One by one, they all turned to the one-way glass that looked into the room in which they kept their own Russian potatoboiler, Subject MNX-43-A. The little blond girl was watching a new situation comedy, "Three Pairs of American Blue Jeans." It did not disconcert her at all that the actors were chained to the floor. It was always thus on Russian television.
.
"Could it be," wondered Dr. Scrimshaw aloud, "that there is another?"
.
Guabello frowned. "If there is," he said, "Skip Jenkins must surely kill her so that the Americans cannot retaliate once we boil all their potato cells. Transmit the order to Jenkins at once, before he gives his flashlight-shaped gun to a movie usher."
.
The radio operator understood and began to transmit the message to Skip's toothpick-shaped receiver.
.
At the same time, the little potatoboiler in the next room understood and also began to transmit....


EBBETS FIELD, MAINE
And Dotty felt and understood her twin sister's message. The Russians know about you now. They want to kill you. Look out for the man with the flashlight and the toothpick in his ear.
.
"Daddy," said Dotty, "remember my twin sister?"
.
Nick searched his memory. "Sort of," he said. "What ever happened to her?"
.
"We were separated at birth and, through some clerical error at the hospital, she's now being held prisoner in Russia."
.
"That's too bad. I'd always hoped she'd be the one member of the family to make something of herself. No pun intended."
.
"None taken," she retorted smartly.
.
"But why do you bring her up now? Now of all times, when I'm frantically searching for whatever food and supplies may be in this house we have commandeered as a hiding place from those G-men."
.
"G" for goon, he thought.
.
"This is no time for nostalgia," he said.
.
And he was right, for they were trapped ... the girl and her father ... and they knew it.
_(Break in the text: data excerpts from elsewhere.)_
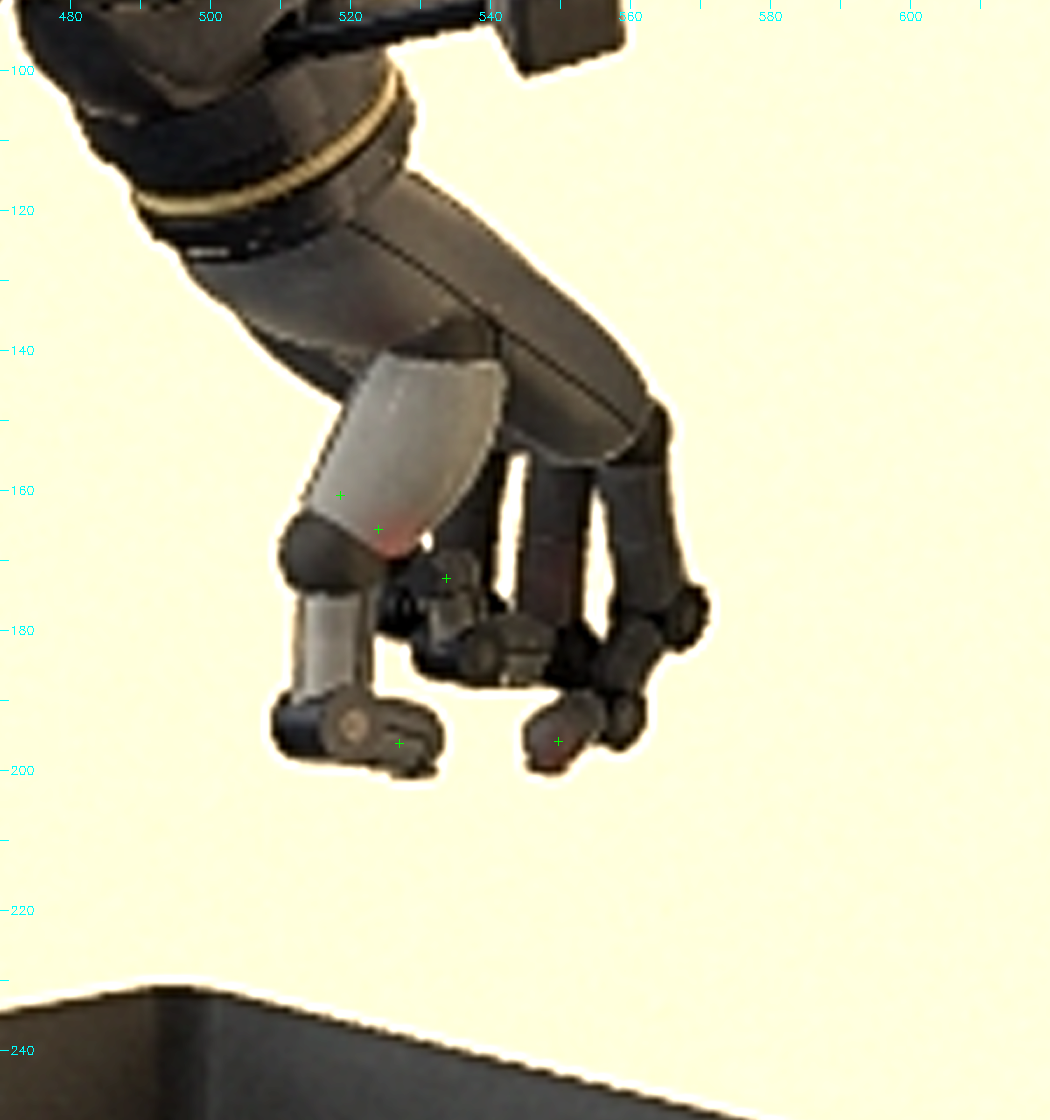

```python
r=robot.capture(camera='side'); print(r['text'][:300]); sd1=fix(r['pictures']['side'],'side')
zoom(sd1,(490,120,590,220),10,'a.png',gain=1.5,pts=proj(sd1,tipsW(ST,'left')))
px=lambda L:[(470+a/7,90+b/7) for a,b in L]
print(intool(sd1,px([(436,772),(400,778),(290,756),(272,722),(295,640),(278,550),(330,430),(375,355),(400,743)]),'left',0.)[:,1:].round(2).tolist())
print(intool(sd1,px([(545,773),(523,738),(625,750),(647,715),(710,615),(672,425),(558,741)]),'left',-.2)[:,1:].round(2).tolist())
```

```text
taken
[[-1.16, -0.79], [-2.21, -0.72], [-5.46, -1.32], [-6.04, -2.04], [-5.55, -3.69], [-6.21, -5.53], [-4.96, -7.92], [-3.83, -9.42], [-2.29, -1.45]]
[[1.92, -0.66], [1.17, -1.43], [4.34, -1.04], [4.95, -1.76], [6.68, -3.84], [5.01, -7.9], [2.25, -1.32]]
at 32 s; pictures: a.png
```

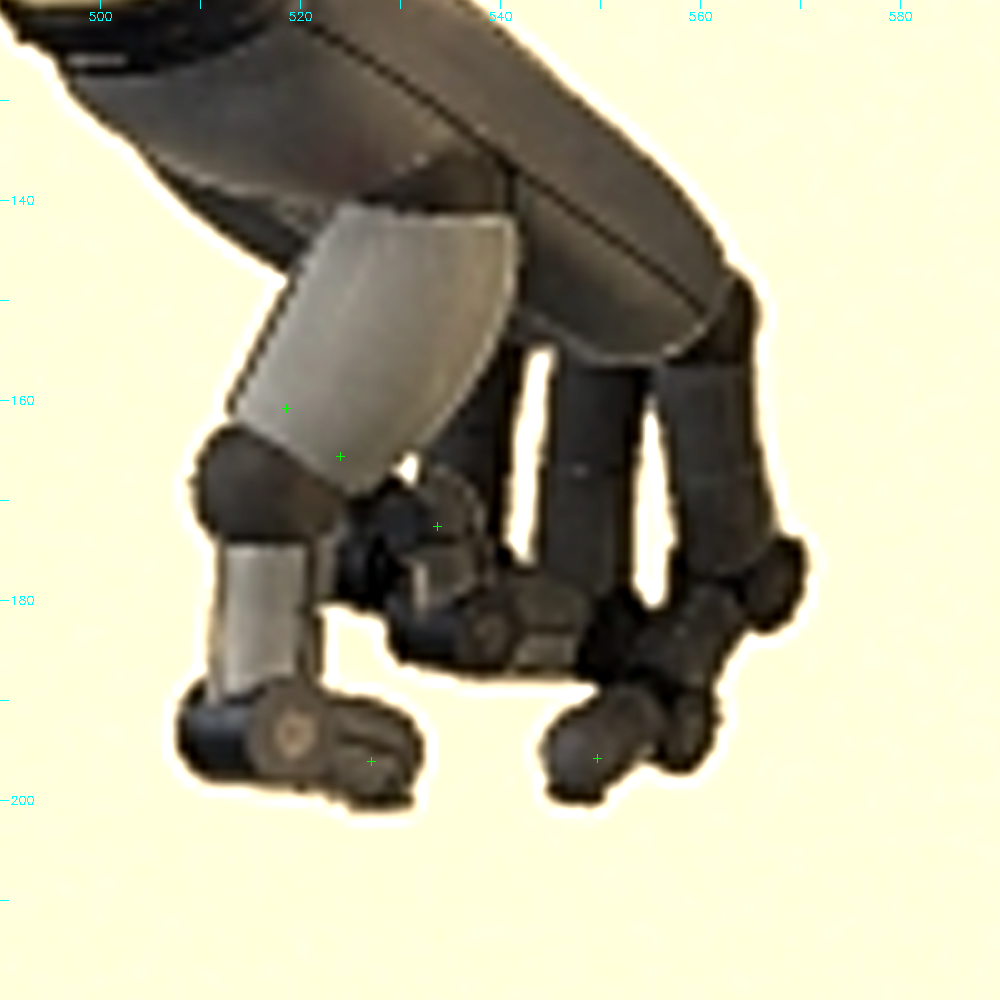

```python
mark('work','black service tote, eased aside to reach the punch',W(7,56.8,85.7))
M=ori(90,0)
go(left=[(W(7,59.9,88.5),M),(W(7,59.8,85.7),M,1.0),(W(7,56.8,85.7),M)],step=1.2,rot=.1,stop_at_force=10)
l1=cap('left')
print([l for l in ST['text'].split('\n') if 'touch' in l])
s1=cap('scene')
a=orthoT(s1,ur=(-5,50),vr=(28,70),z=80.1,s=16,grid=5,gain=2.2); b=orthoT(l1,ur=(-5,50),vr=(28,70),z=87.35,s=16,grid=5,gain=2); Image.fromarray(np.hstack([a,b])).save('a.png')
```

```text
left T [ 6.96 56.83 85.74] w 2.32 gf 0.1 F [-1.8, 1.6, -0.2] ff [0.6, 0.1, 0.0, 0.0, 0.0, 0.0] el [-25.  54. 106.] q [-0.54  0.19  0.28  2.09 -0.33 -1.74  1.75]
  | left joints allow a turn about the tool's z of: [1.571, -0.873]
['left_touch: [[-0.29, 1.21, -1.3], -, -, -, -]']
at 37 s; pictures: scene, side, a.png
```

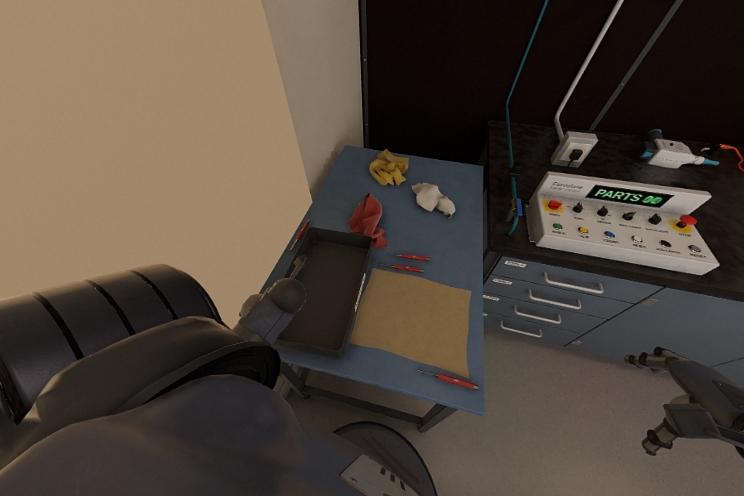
What they didn't know was that their terrible predicament had been made even more terrible by a string of coincidences so terrible that . . .
.
Well, here.
.
This is how terrible coincidences occur in a small town like Ebbets Field, Maine.
.
First the neighbors went away. On vacation. All of them at the same time. Some kind of package deal over to the Shangri-la Travel Agency over to Portland. All of them, that is, except Sonny Tillitson and his wife ... who murdered each other in their sleep ... and Eb McMann, who had fallen prey to McMann-eating beetles. And Zeke Wilson, who had recently become a giant slimemold, with eyes, and was embarrassed to leave his house.
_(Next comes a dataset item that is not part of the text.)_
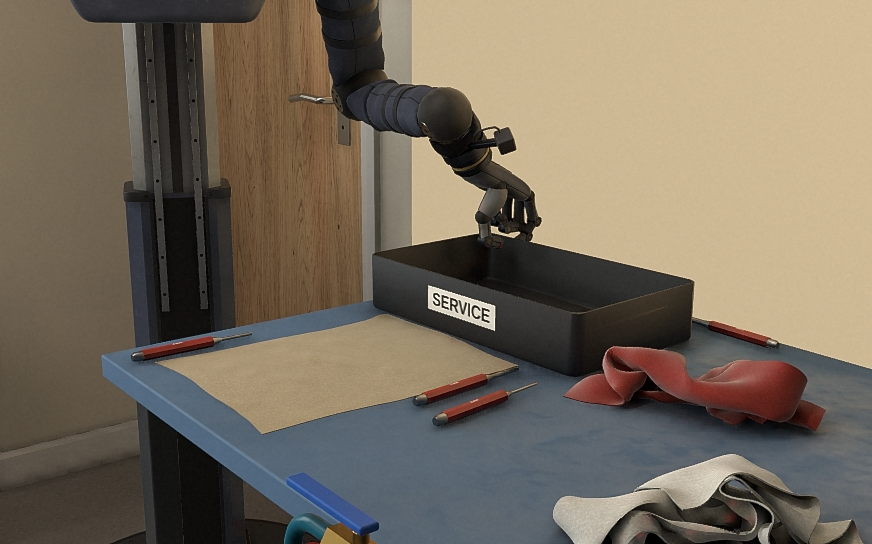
Then there were the dogs. They didn't go on vacation either. But to make up for it, they became rabid. All of them. Some kind of package deal over to the Ebbets Field garbage dump.
.
And oh yes, the power lines. They were cut by a lawnmower boy cum worshiper of Pan gone berserk.
.
The phones were dead, too. All of them shot by the deputy sheriff, Herb Winkler, who had mistaken them for flesh-eating zombies.
.
And then the blizzard hit.
.
"Daddy, no time for tangents. My twin sister and I have been psychic pen pals for years now, and I have always been a secret to the men who keep her prisoner. But now they know about me and want to kill me. Also, there are some more of those nasty insurance salesmen outside. What are we going to do?"
.
Looks like we're trapped. But don't let on. Don't scare the kid.
.
Too late. My hair is standing on end already.
.
"Cupcake, cupcake, cupcake. Do not be afraid. I will not hurt you. But I am the only one."
.
Stop. Don't say this. Can't help it. For her own good.
.
"Everyone else will. And not just everyone, but everything. Look, the closet doors. It is as if they reach out for you. But don't be afraid. There are no such things as bogeymen. Or are there? Look, there, the closet doors seem closer now and . . . bigger!"
.
Simply the perspective. Closer means bigger. Don't tell her that.
.
"Run. Run! Run!! But there is nowhere to run."
.
"Daddy! Daddy! I'm scared!"
.
"Don't be afraid." The man held the girl close to him, felt her tears on his unshaven cheek. "Daddy's here. Daddy loves you, the way he used to love Mommy."
.
"You mean . . . very much?"
.
The house reached into his mind, and he knew that he was the house. And always had been. He felt the studs and lathing and beams and wainscoting the way a man feels his skeleton.
.
What's happening to me? Got to. .. pull away. But I like it. It's good. Good to have a basement.
.
"It's hard to put into words, punkin. Come up to the bedroom and let me show you." The man took her by the hand.
.
The closets opened and reached out for what was theirs. Outside the wind raged.
.
And the black car approached.


Operative 53, Skip Jenkins, a round, stupid man, scanned the house fronts with his Smith & Wesson night scope." A lot of fucking rabid dogs in this neighborhood," he said. "This is nothing like Nam."
.
Another operative, Mack "The Knife" McKnife, said, "One dog per house, it seems. I've been keeping track by putting notches in my cheese dip."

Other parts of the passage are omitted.